The new increase was expected and is announced the day after Turkish President Tayyip Erdogan’s tour of the Gulf countries ends
The central bank of Turkey increased today, for the second month in a row, its key interest rate by 250 basis points from 15% to 17.5%to prevent a further rise in inflation.
“Monetary tightening will be progressively strengthened (…) if necessary, until the inflation outlook significantly improves”the central bank says in its announcement.
The new increase was expected and is announced the day after Turkish President Tayyip Erdogan’s tour of the Gulf states, where he signed a series of deals worth, according to some analysts, $100 billion.
The key rate hike is under the signature of Turkey’s new economic staff that took office after Erdogan was re-elected in late May, despite being a devotee of low interest rates.
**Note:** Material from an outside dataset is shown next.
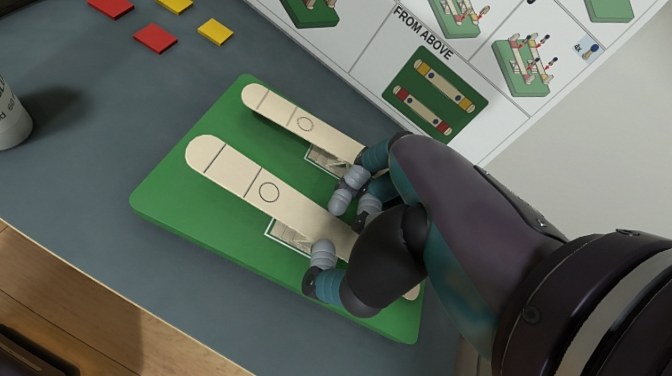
Against you an inflation close to 40% and the financial crisis, the turkish president temporarily agrees to the interest rate hike.
But this increase, lower than expected by some investors, shows that the president of Turkey is not giving freedom of movement to the new governor of the central bank Hafiz Gage Erkan and to the minister of economy Mehmet Sisek, according to the analysts.
“Very bad decision”, comments Timothy Ash, an economist at BlueBay Asset Management, who sees it as confirming observers who believe that the minister and the head of the central bank “they have no real mandate to carry out the tightening of monetary policy.”
“An interest rate at 17.5% when inflation is running at 40% and rising is insufficient”says the economist, who considers that “the pound will be sorely tested.”